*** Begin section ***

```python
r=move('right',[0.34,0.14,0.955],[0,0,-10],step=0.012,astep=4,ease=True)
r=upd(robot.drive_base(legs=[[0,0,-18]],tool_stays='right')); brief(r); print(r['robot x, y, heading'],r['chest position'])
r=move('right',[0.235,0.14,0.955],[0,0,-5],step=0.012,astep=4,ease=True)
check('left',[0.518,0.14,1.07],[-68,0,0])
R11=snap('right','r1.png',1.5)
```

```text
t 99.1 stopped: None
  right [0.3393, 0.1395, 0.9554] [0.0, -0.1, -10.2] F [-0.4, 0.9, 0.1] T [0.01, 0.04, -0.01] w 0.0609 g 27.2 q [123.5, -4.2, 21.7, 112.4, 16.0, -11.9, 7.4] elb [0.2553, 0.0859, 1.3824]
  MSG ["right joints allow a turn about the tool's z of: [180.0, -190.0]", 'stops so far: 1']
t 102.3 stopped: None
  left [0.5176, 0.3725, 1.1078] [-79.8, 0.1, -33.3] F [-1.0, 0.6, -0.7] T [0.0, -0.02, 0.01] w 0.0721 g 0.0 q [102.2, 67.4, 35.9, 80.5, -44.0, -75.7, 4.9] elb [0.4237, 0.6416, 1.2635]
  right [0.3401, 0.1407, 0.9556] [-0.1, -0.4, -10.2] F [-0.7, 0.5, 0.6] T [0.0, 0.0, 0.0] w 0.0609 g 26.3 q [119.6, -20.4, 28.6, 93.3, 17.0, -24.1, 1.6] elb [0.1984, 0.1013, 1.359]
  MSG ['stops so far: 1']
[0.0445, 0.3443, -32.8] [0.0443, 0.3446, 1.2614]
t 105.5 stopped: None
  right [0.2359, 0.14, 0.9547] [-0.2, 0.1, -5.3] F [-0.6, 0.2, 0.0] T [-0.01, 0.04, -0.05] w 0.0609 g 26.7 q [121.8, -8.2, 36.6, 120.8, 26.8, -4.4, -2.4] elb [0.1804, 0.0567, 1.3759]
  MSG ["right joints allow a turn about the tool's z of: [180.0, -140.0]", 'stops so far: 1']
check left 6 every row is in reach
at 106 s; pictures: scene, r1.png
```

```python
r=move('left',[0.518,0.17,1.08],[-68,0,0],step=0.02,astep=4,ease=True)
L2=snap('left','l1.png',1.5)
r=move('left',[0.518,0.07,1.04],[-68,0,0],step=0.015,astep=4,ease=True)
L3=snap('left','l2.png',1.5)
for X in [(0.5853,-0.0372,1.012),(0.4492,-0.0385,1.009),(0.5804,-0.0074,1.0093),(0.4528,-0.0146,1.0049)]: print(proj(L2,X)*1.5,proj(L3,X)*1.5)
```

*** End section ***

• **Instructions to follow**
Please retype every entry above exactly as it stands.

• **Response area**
```python
r=move('right',[0.34,0.14,0.955],[0,0,-10],step=0.012,astep=4,ease=True)
r=upd(robot.drive_base(legs=[[0,0,-18]],tool_stays='right')); brief(r); print(r['robot x, y, heading'],r['chest position'])
r=move('right',[0.235,0.14,0.955],[0,0,-5],step=0.012,astep=4,ease=True)
check('left',[0.518,0.14,1.07],[-68,0,0])
R11=snap('right','r1.png',1.5)
```

```text
t 99.1 stopped: None
  right [0.3393, 0.1395, 0.9554] [0.0, -0.1, -10.2] F [-0.4, 0.9, 0.1] T [0.01, 0.04, -0.01] w 0.0609 g 27.2 q [123.5, -4.2, 21.7, 112.4, 16.0, -11.9, 7.4] elb [0.2553, 0.0859, 1.3824]
  MSG ["right joints allow a turn about the tool's z of: [180.0, -190.0]", 'stops so far: 1']
t 102.3 stopped: None
  left [0.5176, 0.3725, 1.1078] [-79.8, 0.1, -33.3] F [-1.0, 0.6, -0.7] T [0.0, -0.02, 0.01] w 0.0721 g 0.0 q [102.2, 67.4, 35.9, 80.5, -44.0, -75.7, 4.9] elb [0.4237, 0.6416, 1.2635]
  right [0.3401, 0.1407, 0.9556] [-0.1, -0.4, -10.2] F [-0.7, 0.5, 0.6] T [0.0, 0.0, 0.0] w 0.0609 g 26.3 q [119.6, -20.4, 28.6, 93.3, 17.0, -24.1, 1.6] elb [0.1984, 0.1013, 1.359]
  MSG ['stops so far: 1']
[0.0445, 0.3443, -32.8] [0.0443, 0.3446, 1.2614]
t 105.5 stopped: None
  right [0.2359, 0.14, 0.9547] [-0.2, 0.1, -5.3] F [-0.6, 0.2, 0.0] T [-0.01, 0.04, -0.05] w 0.0609 g 26.7 q [121.8, -8.2, 36.6, 120.8, 26.8, -4.4, -2.4] elb [0.1804, 0.0567, 1.3759]
  MSG ["right joints allow a turn about the tool's z of: [180.0, -140.0]", 'stops so far: 1']
check left 6 every row is in reach
at 106 s; pictures: scene, r1.png
```

```python
r=move('left',[0.518,0.17,1.08],[-68,0,0],step=0.02,astep=4,ease=True)
L2=snap('left','l1.png',1.5)
r=move('left',[0.518,0.07,1.04],[-68,0,0],step=0.015,astep=4,ease=True)
L3=snap('left','l2.png',1.5)
for X in [(0.5853,-0.0372,1.012),(0.4492,-0.0385,1.009),(0.5804,-0.0074,1.0093),(0.4528,-0.0146,1.0049)]: print(proj(L2,X)*1.5,proj(L3,X)*1.5)
```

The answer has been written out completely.